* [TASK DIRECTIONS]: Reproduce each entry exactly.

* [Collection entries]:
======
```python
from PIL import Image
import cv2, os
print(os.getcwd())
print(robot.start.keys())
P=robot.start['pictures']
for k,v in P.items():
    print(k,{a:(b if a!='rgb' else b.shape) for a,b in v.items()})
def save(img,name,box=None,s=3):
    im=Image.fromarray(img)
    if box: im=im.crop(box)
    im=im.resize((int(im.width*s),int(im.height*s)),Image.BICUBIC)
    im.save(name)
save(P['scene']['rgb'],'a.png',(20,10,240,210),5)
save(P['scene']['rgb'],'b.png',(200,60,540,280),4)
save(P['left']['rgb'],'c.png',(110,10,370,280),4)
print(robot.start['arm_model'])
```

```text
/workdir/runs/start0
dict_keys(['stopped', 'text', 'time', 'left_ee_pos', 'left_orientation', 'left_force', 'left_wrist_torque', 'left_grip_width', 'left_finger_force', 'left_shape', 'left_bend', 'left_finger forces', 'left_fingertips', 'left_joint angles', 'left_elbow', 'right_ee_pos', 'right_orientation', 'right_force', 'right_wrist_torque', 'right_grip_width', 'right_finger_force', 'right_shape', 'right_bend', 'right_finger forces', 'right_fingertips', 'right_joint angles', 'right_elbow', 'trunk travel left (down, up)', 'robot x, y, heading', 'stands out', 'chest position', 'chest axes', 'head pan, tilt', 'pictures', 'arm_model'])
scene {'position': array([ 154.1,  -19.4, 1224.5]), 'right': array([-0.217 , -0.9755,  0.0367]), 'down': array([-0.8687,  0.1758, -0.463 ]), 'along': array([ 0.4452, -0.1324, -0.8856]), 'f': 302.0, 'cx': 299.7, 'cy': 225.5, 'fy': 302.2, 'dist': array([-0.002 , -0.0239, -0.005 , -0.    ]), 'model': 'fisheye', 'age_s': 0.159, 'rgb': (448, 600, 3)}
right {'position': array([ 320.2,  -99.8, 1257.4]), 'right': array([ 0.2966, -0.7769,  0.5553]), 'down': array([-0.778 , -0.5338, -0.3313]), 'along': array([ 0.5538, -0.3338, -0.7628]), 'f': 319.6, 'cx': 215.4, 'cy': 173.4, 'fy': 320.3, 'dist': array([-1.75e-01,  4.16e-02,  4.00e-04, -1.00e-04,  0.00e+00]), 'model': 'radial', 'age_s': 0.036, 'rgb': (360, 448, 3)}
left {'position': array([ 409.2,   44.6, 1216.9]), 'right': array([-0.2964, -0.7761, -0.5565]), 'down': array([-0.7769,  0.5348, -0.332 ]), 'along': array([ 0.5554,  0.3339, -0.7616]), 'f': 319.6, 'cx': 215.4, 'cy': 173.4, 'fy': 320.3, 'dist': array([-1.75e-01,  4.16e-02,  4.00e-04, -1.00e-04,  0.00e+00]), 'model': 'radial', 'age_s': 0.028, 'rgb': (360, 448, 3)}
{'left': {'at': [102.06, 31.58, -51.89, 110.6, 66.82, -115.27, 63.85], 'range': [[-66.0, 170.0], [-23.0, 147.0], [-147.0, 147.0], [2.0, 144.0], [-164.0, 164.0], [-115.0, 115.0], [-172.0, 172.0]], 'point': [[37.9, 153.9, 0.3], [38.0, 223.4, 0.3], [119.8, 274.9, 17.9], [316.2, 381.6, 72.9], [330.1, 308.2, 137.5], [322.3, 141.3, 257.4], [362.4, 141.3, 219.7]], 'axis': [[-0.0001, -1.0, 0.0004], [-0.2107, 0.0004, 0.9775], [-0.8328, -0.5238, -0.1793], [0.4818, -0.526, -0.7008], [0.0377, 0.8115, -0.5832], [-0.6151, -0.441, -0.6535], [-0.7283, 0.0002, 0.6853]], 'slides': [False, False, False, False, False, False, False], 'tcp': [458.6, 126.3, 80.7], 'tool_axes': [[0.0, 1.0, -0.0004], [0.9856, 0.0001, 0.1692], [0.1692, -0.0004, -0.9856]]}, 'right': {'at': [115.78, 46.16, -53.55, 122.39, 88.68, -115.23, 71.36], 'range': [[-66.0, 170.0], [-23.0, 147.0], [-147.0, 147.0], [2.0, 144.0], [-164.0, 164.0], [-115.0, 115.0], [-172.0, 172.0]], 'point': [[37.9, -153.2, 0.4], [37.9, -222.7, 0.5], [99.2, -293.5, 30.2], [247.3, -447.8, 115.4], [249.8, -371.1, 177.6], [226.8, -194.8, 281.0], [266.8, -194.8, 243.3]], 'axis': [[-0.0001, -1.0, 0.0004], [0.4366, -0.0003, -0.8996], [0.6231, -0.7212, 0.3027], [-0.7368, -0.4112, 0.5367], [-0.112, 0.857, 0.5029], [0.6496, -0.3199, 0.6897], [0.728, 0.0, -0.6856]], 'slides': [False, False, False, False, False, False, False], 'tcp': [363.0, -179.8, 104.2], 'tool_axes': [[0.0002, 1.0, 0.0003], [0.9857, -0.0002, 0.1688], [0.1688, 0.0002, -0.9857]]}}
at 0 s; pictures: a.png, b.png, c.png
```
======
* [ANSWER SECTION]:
```python
from PIL import Image
import cv2, os
print(os.getcwd())
print(robot.start.keys())
P=robot.start['pictures']
for k,v in P.items():
    print(k,{a:(b if a!='rgb' else b.shape) for a,b in v.items()})
def save(img,name,box=None,s=3):
    im=Image.fromarray(img)
    if box: im=im.crop(box)
    im=im.resize((int(im.width*s),int(im.height*s)),Image.BICUBIC)
    im.save(name)
save(P['scene']['rgb'],'a.png',(20,10,240,210),5)
save(P['scene']['rgb'],'b.png',(200,60,540,280),4)
save(P['left']['rgb'],'c.png',(110,10,370,280),4)
print(robot.start['arm_model'])
```

```text
/workdir/runs/start0
dict_keys(['stopped', 'text', 'time', 'left_ee_pos', 'left_orientation', 'left_force', 'left_wrist_torque', 'left_grip_width', 'left_finger_force', 'left_shape', 'left_bend', 'left_finger forces', 'left_fingertips', 'left_joint angles', 'left_elbow', 'right_ee_pos', 'right_orientation', 'right_force', 'right_wrist_torque', 'right_grip_width', 'right_finger_force', 'right_shape', 'right_bend', 'right_finger forces', 'right_fingertips', 'right_joint angles', 'right_elbow', 'trunk travel left (down, up)', 'robot x, y, heading', 'stands out', 'chest position', 'chest axes', 'head pan, tilt', 'pictures', 'arm_model'])
scene {'position': array([ 154.1,  -19.4, 1224.5]), 'right': array([-0.217 , -0.9755,  0.0367]), 'down': array([-0.8687,  0.1758, -0.463 ]), 'along': array([ 0.4452, -0.1324, -0.8856]), 'f': 302.0, 'cx': 299.7, 'cy': 225.5, 'fy': 302.2, 'dist': array([-0.002 , -0.0239, -0.005 , -0.    ]), 'model': 'fisheye', 'age_s': 0.159, 'rgb': (448, 600, 3)}
right {'position': array([ 320.2,  -99.8, 1257.4]), 'right': array([ 0.2966, -0.7769,  0.5553]), 'down': array([-0.778 , -0.5338, -0.3313]), 'along': array([ 0.5538, -0.3338, -0.7628]), 'f': 319.6, 'cx': 215.4, 'cy': 173.4, 'fy': 320.3, 'dist': array([-1.75e-01,  4.16e-02,  4.00e-04, -1.00e-04,  0.00e+00]), 'model': 'radial', 'age_s': 0.036, 'rgb': (360, 448, 3)}
left {'position': array([ 409.2,   44.6, 1216.9]), 'right': array([-0.2964, -0.7761, -0.5565]), 'down': array([-0.7769,  0.5348, -0.332 ]), 'along': array([ 0.5554,  0.3339, -0.7616]), 'f': 319.6, 'cx': 215.4, 'cy': 173.4, 'fy': 320.3, 'dist': array([-1.75e-01,  4.16e-02,  4.00e-04, -1.00e-04,  0.00e+00]), 'model': 'radial', 'age_s': 0.028, 'rgb': (360, 448, 3)}
{'left': {'at': [102.06, 31.58, -51.89, 110.6, 66.82, -115.27, 63.85], 'range': [[-66.0, 170.0], [-23.0, 147.0], [-147.0, 147.0], [2.0, 144.0], [-164.0, 164.0], [-115.0, 115.0], [-172.0, 172.0]], 'point': [[37.9, 153.9, 0.3], [38.0, 223.4, 0.3], [119.8, 274.9, 17.9], [316.2, 381.6, 72.9], [330.1, 308.2, 137.5], [322.3, 141.3, 257.4], [362.4, 141.3, 219.7]], 'axis': [[-0.0001, -1.0, 0.0004], [-0.2107, 0.0004, 0.9775], [-0.8328, -0.5238, -0.1793], [0.4818, -0.526, -0.7008], [0.0377, 0.8115, -0.5832], [-0.6151, -0.441, -0.6535], [-0.7283, 0.0002, 0.6853]], 'slides': [False, False, False, False, False, False, False], 'tcp': [458.6, 126.3, 80.7], 'tool_axes': [[0.0, 1.0, -0.0004], [0.9856, 0.0001, 0.1692], [0.1692, -0.0004, -0.9856]]}, 'right': {'at': [115.78, 46.16, -53.55, 122.39, 88.68, -115.23, 71.36], 'range': [[-66.0, 170.0], [-23.0, 147.0], [-147.0, 147.0], [2.0, 144.0], [-164.0, 164.0], [-115.0, 115.0], [-172.0, 172.0]], 'point': [[37.9, -153.2, 0.4], [37.9, -222.7, 0.5], [99.2, -293.5, 30.2], [247.3, -447.8, 115.4], [249.8, -371.1, 177.6], [226.8, -194.8, 281.0], [266.8, -194.8, 243.3]], 'axis': [[-0.0001, -1.0, 0.0004], [0.4366, -0.0003, -0.8996], [0.6231, -0.7212, 0.3027], [-0.7368, -0.4112, 0.5367], [-0.112, 0.857, 0.5029], [0.6496, -0.3199, 0.6897], [0.728, 0.0, -0.6856]], 'slides': [False, False, False, False, False, False, False], 'tcp': [363.0, -179.8, 104.2], 'tool_axes': [[0.0002, 1.0, 0.0003], [0.9857, -0.0002, 0.1688], [0.1688, 0.0002, -0.9857]]}}
at 0 s; pictures: a.png, b.png, c.png
```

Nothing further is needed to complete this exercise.